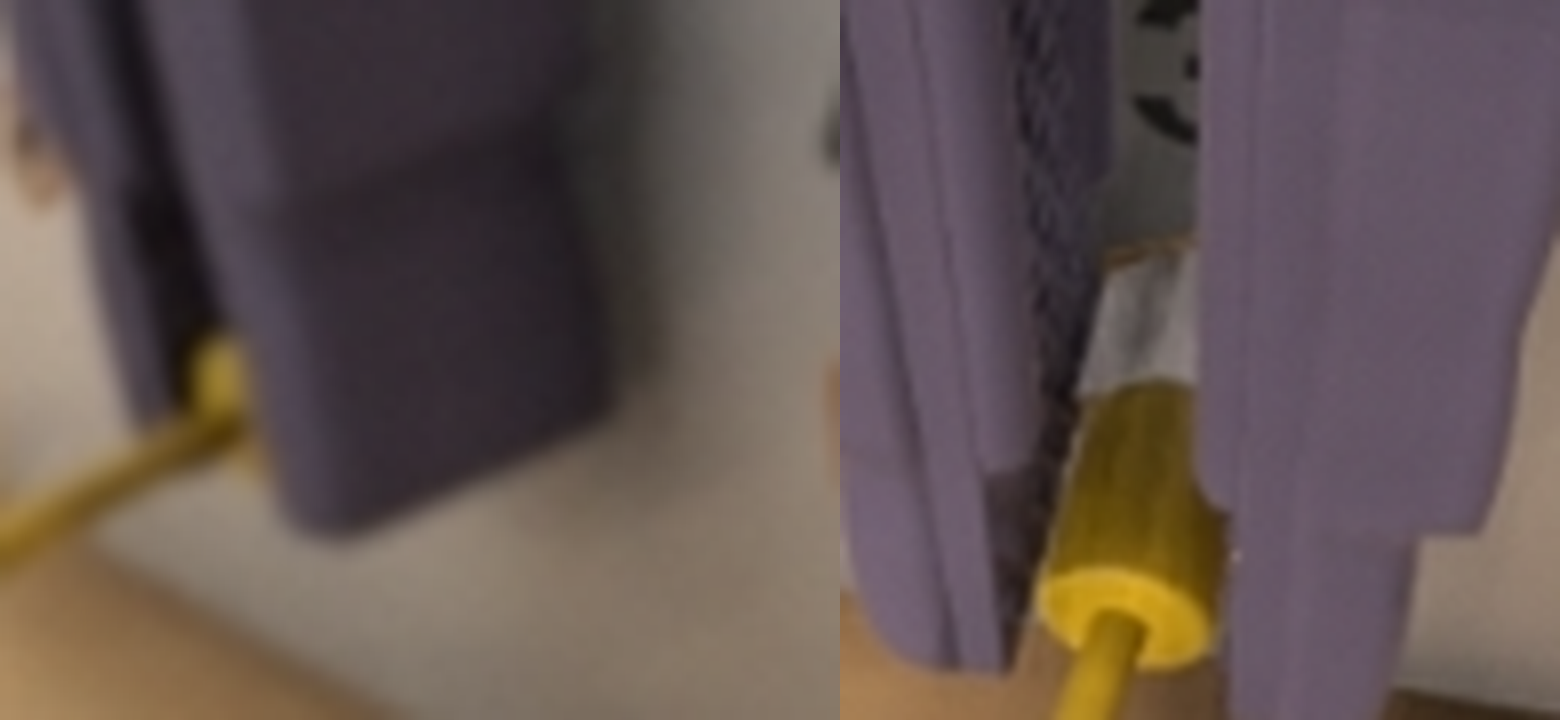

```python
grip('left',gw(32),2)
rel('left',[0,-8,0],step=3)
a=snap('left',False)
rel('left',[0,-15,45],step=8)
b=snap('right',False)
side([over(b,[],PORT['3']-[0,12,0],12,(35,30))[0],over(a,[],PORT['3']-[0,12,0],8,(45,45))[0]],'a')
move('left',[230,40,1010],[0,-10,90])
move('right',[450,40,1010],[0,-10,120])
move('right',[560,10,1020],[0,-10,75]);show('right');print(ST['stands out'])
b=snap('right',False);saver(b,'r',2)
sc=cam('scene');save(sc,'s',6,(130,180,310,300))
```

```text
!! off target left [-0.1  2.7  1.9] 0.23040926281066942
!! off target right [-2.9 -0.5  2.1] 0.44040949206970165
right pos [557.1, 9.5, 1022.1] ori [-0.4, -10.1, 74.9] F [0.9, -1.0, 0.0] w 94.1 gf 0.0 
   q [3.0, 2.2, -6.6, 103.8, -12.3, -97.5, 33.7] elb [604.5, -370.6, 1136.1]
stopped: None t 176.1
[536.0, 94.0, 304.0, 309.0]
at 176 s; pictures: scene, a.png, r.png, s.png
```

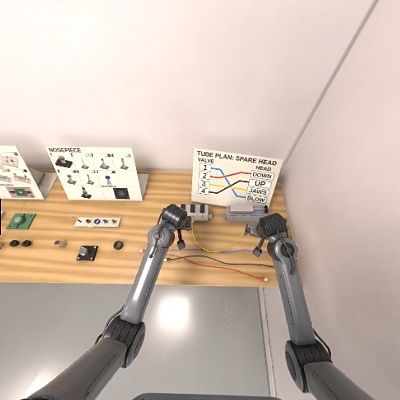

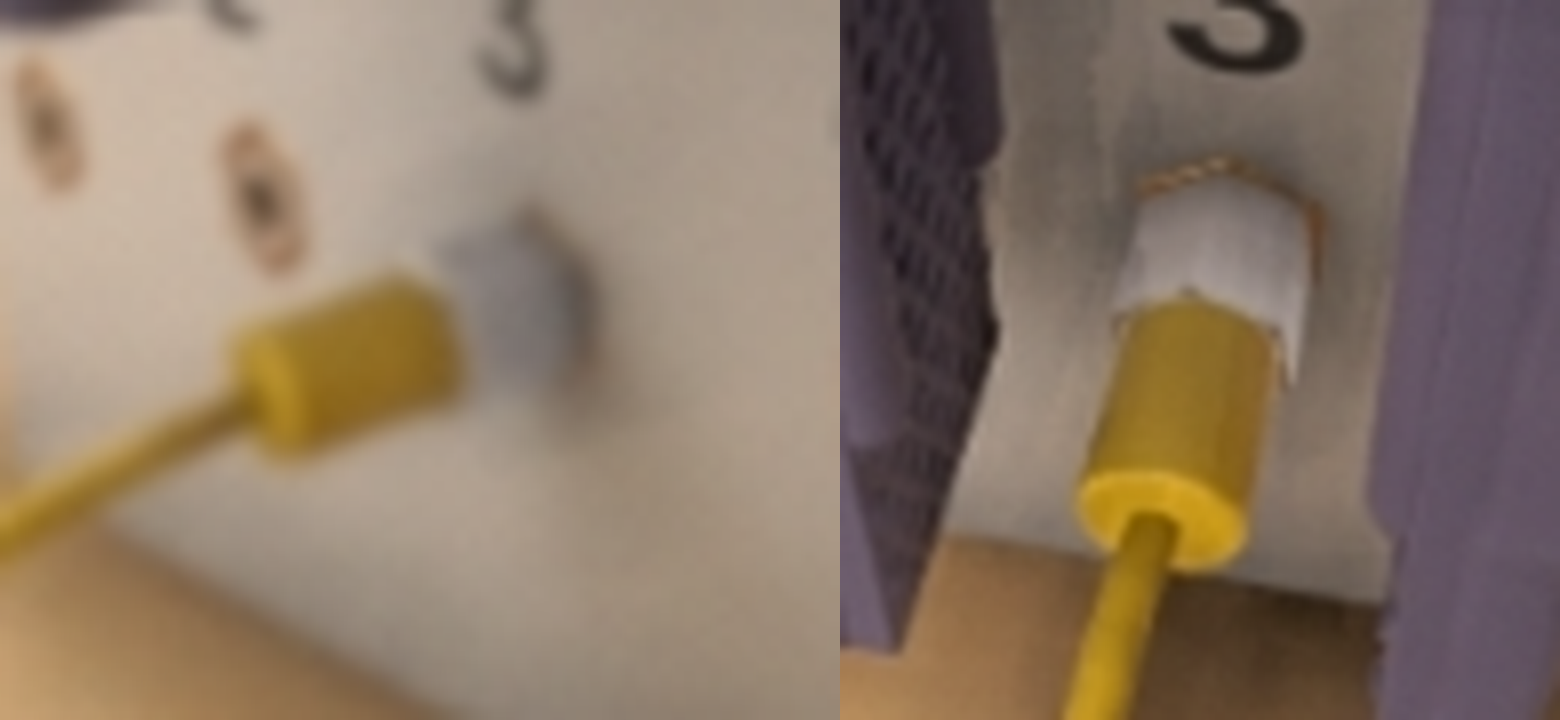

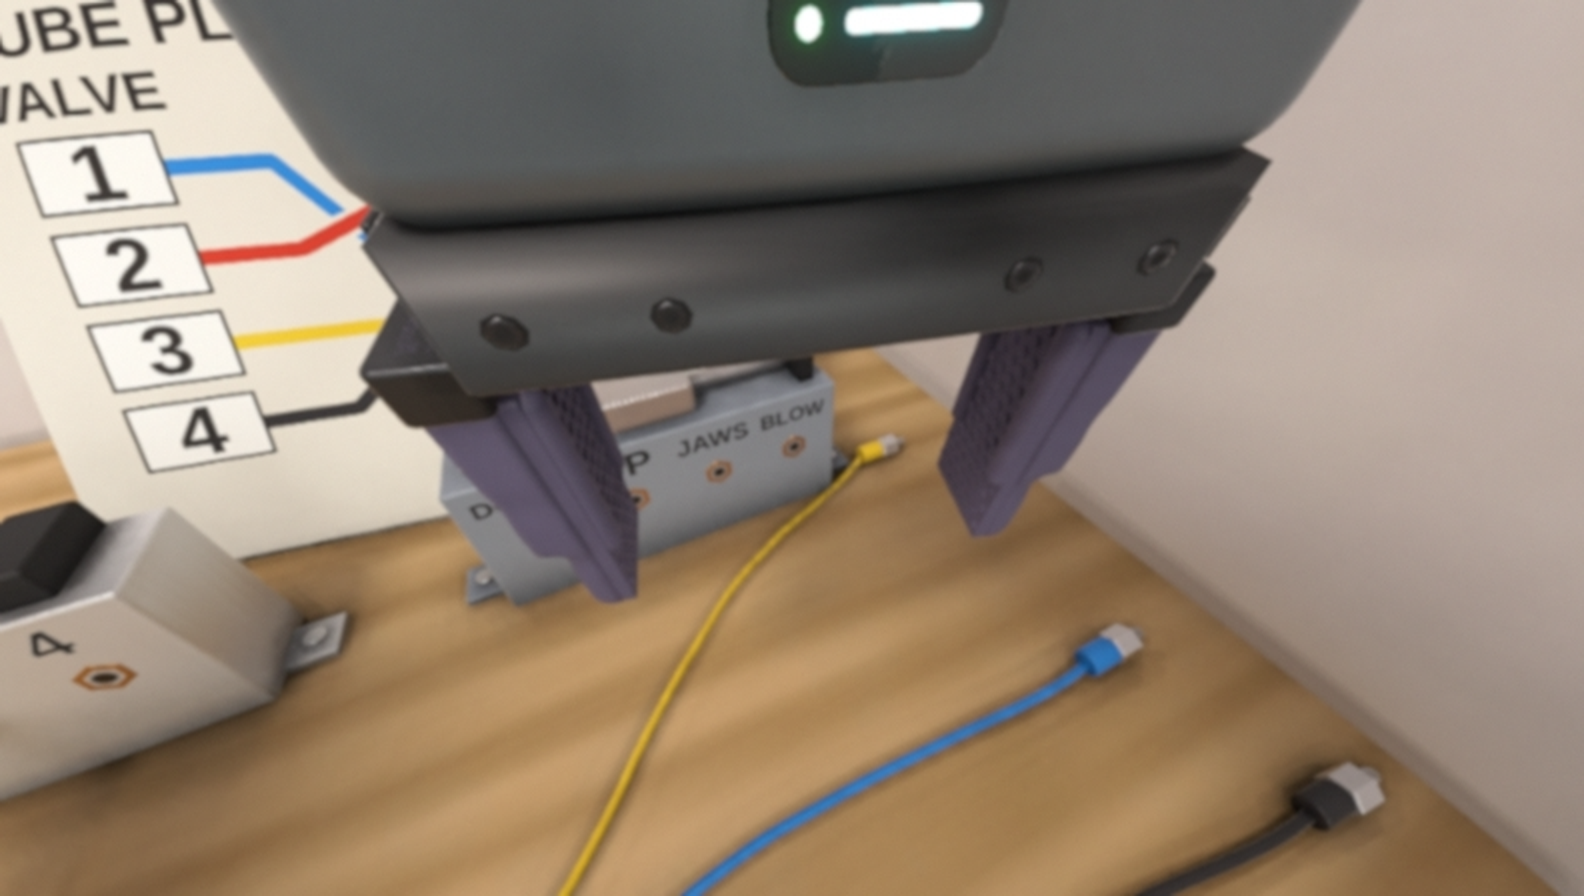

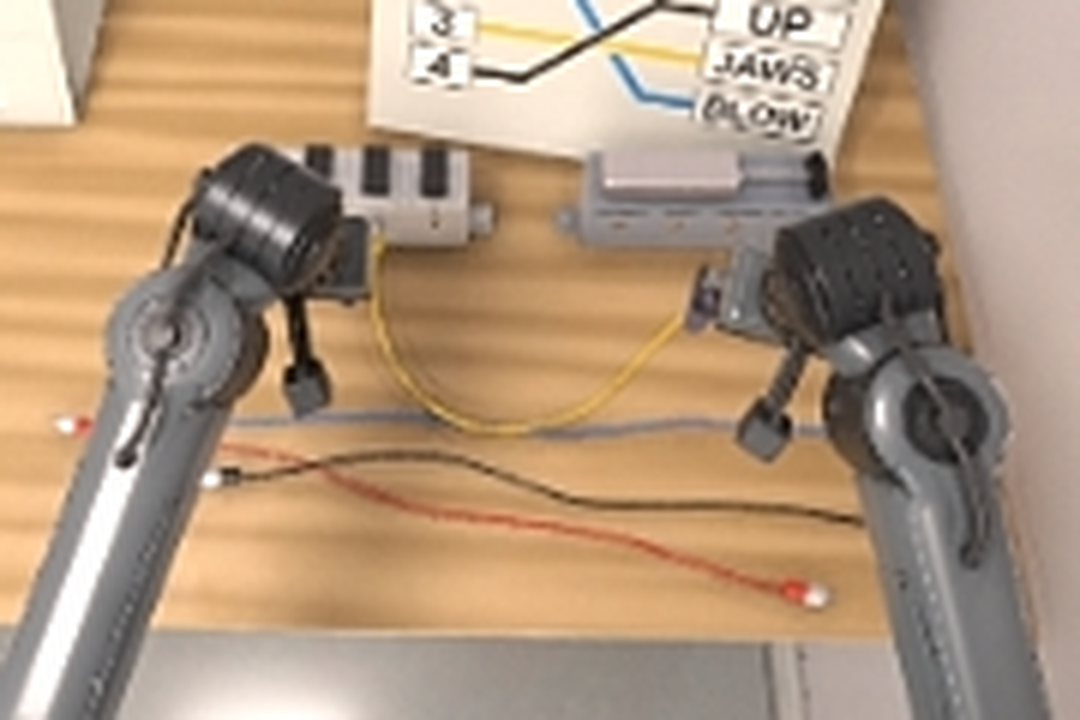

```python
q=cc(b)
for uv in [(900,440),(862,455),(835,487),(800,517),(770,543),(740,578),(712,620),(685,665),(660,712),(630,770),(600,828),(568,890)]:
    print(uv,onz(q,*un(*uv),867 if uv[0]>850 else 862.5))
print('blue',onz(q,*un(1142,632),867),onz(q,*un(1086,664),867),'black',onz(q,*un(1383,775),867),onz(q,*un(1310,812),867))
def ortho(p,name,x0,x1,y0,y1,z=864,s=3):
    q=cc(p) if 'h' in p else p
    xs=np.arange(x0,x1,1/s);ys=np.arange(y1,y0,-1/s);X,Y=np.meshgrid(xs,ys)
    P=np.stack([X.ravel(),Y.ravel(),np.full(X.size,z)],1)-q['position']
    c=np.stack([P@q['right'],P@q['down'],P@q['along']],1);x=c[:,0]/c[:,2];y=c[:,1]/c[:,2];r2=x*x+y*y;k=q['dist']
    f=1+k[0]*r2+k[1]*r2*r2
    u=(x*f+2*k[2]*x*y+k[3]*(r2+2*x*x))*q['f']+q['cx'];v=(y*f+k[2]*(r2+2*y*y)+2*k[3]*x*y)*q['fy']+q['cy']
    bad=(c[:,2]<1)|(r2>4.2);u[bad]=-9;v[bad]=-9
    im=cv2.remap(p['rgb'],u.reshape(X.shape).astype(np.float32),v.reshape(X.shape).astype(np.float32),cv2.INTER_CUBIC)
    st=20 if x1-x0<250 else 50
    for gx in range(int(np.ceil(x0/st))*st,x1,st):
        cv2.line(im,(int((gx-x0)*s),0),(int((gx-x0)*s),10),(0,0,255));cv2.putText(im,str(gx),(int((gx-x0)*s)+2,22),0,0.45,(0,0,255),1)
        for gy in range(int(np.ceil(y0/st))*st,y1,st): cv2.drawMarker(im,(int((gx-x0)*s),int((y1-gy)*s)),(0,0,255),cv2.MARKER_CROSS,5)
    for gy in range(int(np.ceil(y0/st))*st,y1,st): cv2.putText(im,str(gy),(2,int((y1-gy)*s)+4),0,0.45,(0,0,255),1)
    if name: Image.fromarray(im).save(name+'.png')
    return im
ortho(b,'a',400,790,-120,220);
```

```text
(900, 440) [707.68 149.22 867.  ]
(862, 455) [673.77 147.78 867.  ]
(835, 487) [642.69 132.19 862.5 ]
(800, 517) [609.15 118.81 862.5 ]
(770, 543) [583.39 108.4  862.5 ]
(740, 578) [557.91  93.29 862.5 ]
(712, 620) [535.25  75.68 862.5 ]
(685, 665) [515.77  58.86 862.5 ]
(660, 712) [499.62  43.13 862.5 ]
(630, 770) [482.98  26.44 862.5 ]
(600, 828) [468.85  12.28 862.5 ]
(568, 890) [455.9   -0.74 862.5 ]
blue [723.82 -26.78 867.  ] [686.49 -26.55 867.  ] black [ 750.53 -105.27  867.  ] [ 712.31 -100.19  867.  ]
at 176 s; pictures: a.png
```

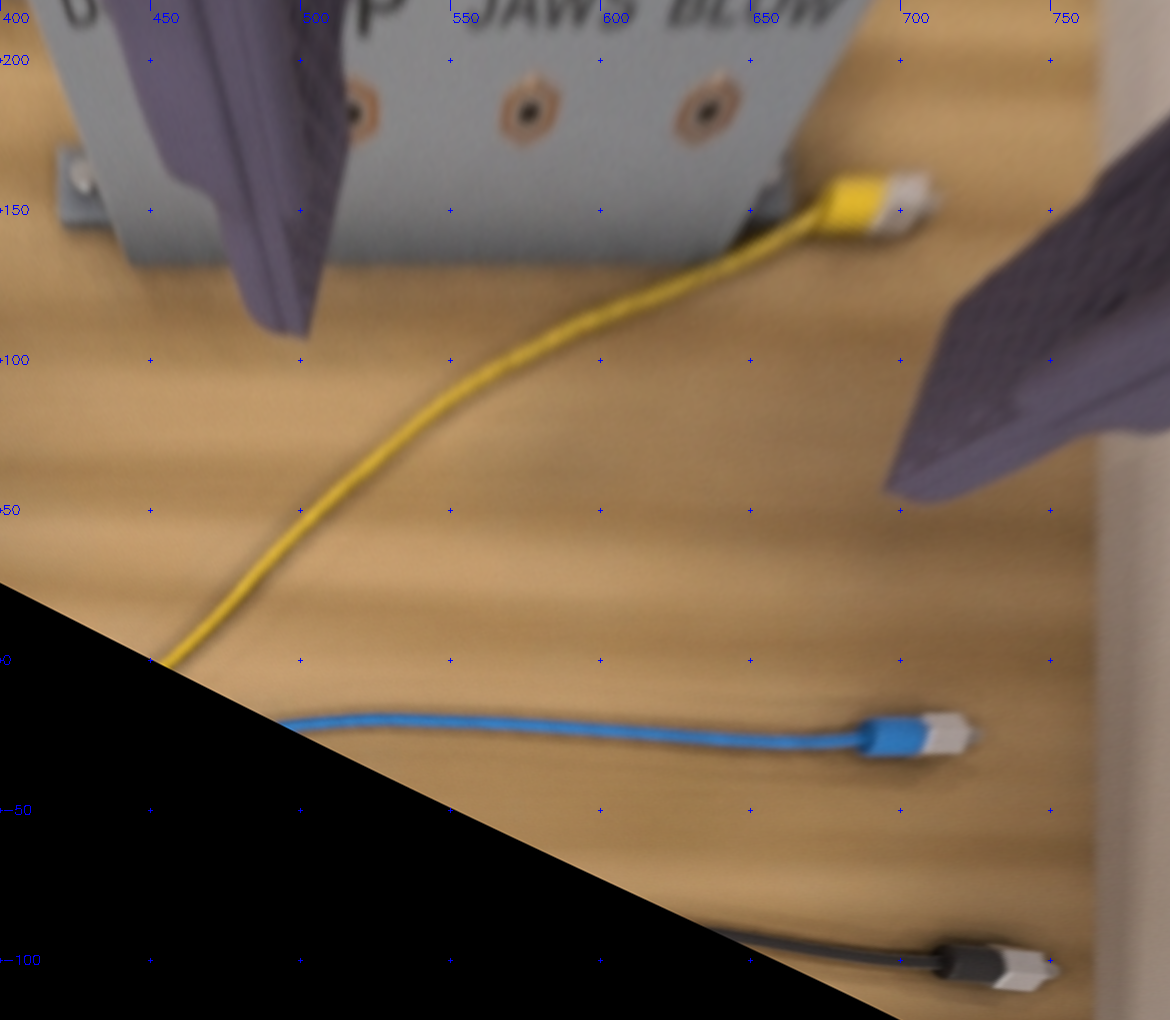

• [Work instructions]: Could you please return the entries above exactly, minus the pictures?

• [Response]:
```python
grip('left',gw(32),2)
rel('left',[0,-8,0],step=3)
a=snap('left',False)
rel('left',[0,-15,45],step=8)
b=snap('right',False)
side([over(b,[],PORT['3']-[0,12,0],12,(35,30))[0],over(a,[],PORT['3']-[0,12,0],8,(45,45))[0]],'a')
move('left',[230,40,1010],[0,-10,90])
move('right',[450,40,1010],[0,-10,120])
move('right',[560,10,1020],[0,-10,75]);show('right');print(ST['stands out'])
b=snap('right',False);saver(b,'r',2)
sc=cam('scene');save(sc,'s',6,(130,180,310,300))
```

```text
!! off target left [-0.1  2.7  1.9] 0.23040926281066942
!! off target right [-2.9 -0.5  2.1] 0.44040949206970165
right pos [557.1, 9.5, 1022.1] ori [-0.4, -10.1, 74.9] F [0.9, -1.0, 0.0] w 94.1 gf 0.0 
   q [3.0, 2.2, -6.6, 103.8, -12.3, -97.5, 33.7] elb [604.5, -370.6, 1136.1]
stopped: None t 176.1
[536.0, 94.0, 304.0, 309.0]
at 176 s; pictures: scene, a.png, r.png, s.png
```





```python
q=cc(b)
for uv in [(900,440),(862,455),(835,487),(800,517),(770,543),(740,578),(712,620),(685,665),(660,712),(630,770),(600,828),(568,890)]:
    print(uv,onz(q,*un(*uv),867 if uv[0]>850 else 862.5))
print('blue',onz(q,*un(1142,632),867),onz(q,*un(1086,664),867),'black',onz(q,*un(1383,775),867),onz(q,*un(1310,812),867))
def ortho(p,name,x0,x1,y0,y1,z=864,s=3):
    q=cc(p) if 'h' in p else p
    xs=np.arange(x0,x1,1/s);ys=np.arange(y1,y0,-1/s);X,Y=np.meshgrid(xs,ys)
    P=np.stack([X.ravel(),Y.ravel(),np.full(X.size,z)],1)-q['position']
    c=np.stack([P@q['right'],P@q['down'],P@q['along']],1);x=c[:,0]/c[:,2];y=c[:,1]/c[:,2];r2=x*x+y*y;k=q['dist']
    f=1+k[0]*r2+k[1]*r2*r2
    u=(x*f+2*k[2]*x*y+k[3]*(r2+2*x*x))*q['f']+q['cx'];v=(y*f+k[2]*(r2+2*y*y)+2*k[3]*x*y)*q['fy']+q['cy']
    bad=(c[:,2]<1)|(r2>4.2);u[bad]=-9;v[bad]=-9
    im=cv2.remap(p['rgb'],u.reshape(X.shape).astype(np.float32),v.reshape(X.shape).astype(np.float32),cv2.INTER_CUBIC)
    st=20 if x1-x0<250 else 50
    for gx in range(int(np.ceil(x0/st))*st,x1,st):
        cv2.line(im,(int((gx-x0)*s),0),(int((gx-x0)*s),10),(0,0,255));cv2.putText(im,str(gx),(int((gx-x0)*s)+2,22),0,0.45,(0,0,255),1)
        for gy in range(int(np.ceil(y0/st))*st,y1,st): cv2.drawMarker(im,(int((gx-x0)*s),int((y1-gy)*s)),(0,0,255),cv2.MARKER_CROSS,5)
    for gy in range(int(np.ceil(y0/st))*st,y1,st): cv2.putText(im,str(gy),(2,int((y1-gy)*s)+4),0,0.45,(0,0,255),1)
    if name: Image.fromarray(im).save(name+'.png')
    return im
ortho(b,'a',400,790,-120,220);
```

```text
(900, 440) [707.68 149.22 867.  ]
(862, 455) [673.77 147.78 867.  ]
(835, 487) [642.69 132.19 862.5 ]
(800, 517) [609.15 118.81 862.5 ]
(770, 543) [583.39 108.4  862.5 ]
(740, 578) [557.91  93.29 862.5 ]
(712, 620) [535.25  75.68 862.5 ]
(685, 665) [515.77  58.86 862.5 ]
(660, 712) [499.62  43.13 862.5 ]
(630, 770) [482.98  26.44 862.5 ]
(600, 828) [468.85  12.28 862.5 ]
(568, 890) [455.9   -0.74 862.5 ]
blue [723.82 -26.78 867.  ] [686.49 -26.55 867.  ] black [ 750.53 -105.27  867.  ] [ 712.31 -100.19  867.  ]
at 176 s; pictures: a.png
```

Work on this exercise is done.